Pourquoi les hôpitaux de Paris sont en grève
Tous les syndicats de l'Assistance publique-Hôpitaux de Paris ont appelé à participer au mouvement, destiné à combattre le projet de réorganisation des 35 heures.
"Repos préservé, qualité des soins assurée." A l'unisson contre le projet de réorganisation des 35 heures, les syndicats de l'Assistance publique-Hôpitaux de Paris (AP-HP) appellent à la grève, jeudi 21 mai. Il s'agit du premier conflit social d'envergure pour le directeur général, Martin Hirsch.
Fait rare, toutes les organisations représentatives (CGT, SUD, FO et même la CFDT) ont fait front commun avec la CFE-CGC, la CFTC et l'Unsa, invitant les agents grévistes à se rassembler à 11 heures devant le siège de l'AP-HP, dans le 4e arrondissement de Paris. L'offre de soins devrait toutefois être assurée, les personnels essentiels à la prise en charge des patients ayant été "assignés a minima".
Quel est le problème ?
La direction de l'AP-HP veut remédier aux journées trop longues et aux congés qui s'accumulent sans pouvoir être pris. Actuellement, plus de 60% des 75 000 agents (hors médecins) des 38 établissements de l'AP-HP travaillent 7h36 (soit 38 heures par semaine) ou 7h50 (39h10) par jour. De quoi atteindre un nombre de RTT allant de 18 à 20 jours par an, auxquels s'ajoutent des journées propres à l'AP-HP.
Mais en raison du manque de personnel, les journées non prises s'accumulent sur les comptes épargne temps (CET). Un stock évalué à 74,7 millions d'euros fin 2014, rappelle la direction.

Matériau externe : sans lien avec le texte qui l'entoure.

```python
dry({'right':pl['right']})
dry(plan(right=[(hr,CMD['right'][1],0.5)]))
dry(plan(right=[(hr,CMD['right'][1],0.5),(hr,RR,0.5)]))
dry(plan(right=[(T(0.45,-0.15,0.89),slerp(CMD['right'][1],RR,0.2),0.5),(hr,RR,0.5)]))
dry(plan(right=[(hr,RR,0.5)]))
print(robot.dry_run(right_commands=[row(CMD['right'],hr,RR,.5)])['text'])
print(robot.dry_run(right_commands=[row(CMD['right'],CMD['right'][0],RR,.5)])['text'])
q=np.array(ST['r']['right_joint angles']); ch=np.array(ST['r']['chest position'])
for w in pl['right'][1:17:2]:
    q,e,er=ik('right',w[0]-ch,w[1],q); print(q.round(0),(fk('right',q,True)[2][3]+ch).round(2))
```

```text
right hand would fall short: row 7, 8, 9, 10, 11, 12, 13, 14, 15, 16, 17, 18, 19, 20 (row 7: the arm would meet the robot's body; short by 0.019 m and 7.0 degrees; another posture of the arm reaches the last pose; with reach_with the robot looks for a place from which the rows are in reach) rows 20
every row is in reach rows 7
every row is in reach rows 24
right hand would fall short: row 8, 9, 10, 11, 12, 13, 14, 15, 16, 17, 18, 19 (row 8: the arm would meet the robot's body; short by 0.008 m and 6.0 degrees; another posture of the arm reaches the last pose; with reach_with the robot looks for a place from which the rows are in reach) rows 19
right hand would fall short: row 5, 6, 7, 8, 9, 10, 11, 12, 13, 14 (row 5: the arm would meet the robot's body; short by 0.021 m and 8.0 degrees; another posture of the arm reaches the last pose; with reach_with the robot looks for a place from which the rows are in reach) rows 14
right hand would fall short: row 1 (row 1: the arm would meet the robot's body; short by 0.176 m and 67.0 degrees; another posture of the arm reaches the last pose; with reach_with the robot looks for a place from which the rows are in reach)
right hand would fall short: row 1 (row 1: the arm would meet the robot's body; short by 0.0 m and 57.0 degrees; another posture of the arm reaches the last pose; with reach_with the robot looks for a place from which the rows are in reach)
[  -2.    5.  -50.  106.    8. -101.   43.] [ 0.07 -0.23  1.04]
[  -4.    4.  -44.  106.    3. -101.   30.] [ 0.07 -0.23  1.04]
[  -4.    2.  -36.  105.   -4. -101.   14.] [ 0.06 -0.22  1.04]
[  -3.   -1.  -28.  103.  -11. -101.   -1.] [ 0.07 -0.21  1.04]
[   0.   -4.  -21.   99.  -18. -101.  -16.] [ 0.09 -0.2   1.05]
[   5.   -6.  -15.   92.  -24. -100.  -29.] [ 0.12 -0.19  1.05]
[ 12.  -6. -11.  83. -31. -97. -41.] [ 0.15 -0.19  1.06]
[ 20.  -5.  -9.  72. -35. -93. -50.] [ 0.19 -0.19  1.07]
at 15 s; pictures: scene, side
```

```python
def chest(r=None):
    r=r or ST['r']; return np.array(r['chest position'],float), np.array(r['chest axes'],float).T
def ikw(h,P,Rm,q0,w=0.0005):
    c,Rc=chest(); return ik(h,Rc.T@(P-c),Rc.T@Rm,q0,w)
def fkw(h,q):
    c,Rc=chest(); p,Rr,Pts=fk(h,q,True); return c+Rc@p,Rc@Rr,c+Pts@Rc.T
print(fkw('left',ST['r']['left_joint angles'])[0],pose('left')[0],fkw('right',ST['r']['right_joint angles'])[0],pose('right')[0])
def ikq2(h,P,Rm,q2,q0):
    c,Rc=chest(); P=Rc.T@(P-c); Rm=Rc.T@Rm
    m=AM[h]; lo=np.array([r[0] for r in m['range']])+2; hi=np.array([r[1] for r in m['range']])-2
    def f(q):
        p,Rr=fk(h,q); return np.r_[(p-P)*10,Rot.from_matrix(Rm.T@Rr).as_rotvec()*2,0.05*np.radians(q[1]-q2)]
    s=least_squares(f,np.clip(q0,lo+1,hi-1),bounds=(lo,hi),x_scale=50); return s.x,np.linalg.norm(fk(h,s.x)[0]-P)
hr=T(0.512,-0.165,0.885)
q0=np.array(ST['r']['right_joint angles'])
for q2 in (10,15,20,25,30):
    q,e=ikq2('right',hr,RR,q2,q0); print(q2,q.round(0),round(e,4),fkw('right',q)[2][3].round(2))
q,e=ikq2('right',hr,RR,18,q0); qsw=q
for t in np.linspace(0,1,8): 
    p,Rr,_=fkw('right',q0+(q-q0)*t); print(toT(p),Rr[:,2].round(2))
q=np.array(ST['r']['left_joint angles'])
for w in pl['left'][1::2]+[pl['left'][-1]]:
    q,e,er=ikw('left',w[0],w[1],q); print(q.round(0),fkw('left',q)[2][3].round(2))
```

La réduction des plages horaires journalières à 7h30, voire 7 heures, atténuerait ces frais, en diminuant ou supprimant les RTT, même si Hirsch a d'ores et déjà exclu la "généralisation" de la journée de 7 heures.
Un chantier "difficile", reconnaît celui qui avait été nommé à la tête de l'AP-HP pour apaiser les tensions, en pleine polémique autour de la fermeture des urgences de l'Hôtel-Dieu, en 2013. Mais il est "indispensable" pour "préserver l'emploi" et la "qualité du travail", selon lui.
Il permettrait surtout d'économiser quelque 20 millions d'euros, à l'heure où l'hôpital public est sommé de se serrer la ceinture (3 milliards d'euros d'économies attendues d'ici à 2017, dont 860 millions sur la masse salariale).
Qu'en disent les syndicats ?
Rose May Rousseau, secrétaire générale de l'Union syndicale CGT de l'AP-HP, estime que réduire les plages horaires sans embauche serait "socialement injuste pour des agents dévoués et en première ligne au quotidien auprès des patients". "Faire en 7 heures ce qui se fait en 7h36 se traduirait par une productivité plus intense, moins de repos", et nuirait à la "sécurité des patients", s'indigne-t-elle, ajoutant que les salaires des agents sont gelés depuis 2010.
Les syndicats craignent en outre de perdre d'autres droits, comme la comptabilisation de la pause déjeuner de 30 minutes dans le temps de travail effectif. "En substance, le message qui est adressé [aux agents] est : 'Vous bénéficiez de trop de congés et de trop d'avantages'", s'est insurgé Force ouvrière Santé dans un courrier adressé, cette semaine, à Marisol Touraine.
L'intersyndicale attend désormais des garanties et des orientations précises de la direction générale, qui n'a présenté qu'un état des lieux, rejeté par les syndicats. "Nous voulons négocier sur la base de nos revendications, pas sur celles de M. Hirsch" qui ne visent "qu'à faire des économies sur le dos du personnel", résume Rose May Rousseau.
Quelle est l'attitude du gouvernement ?
Mardi, la ministre de la Santé n'a pas suivi la Fédération hospitalière de France, qui représente la quasi-totalité des hopitaux publics et qui réclame un soutien ferme à l'initiative de Hirsch, en plus d'un débat national sur la question des 35 heures.
Marisol Touraine a martelé que le gouvernement était attaché aux 35 heures, "à l'hôpital comme ailleurs", prévenant que la "réussite" du projet dépendrait de la qualité du "dialogue social".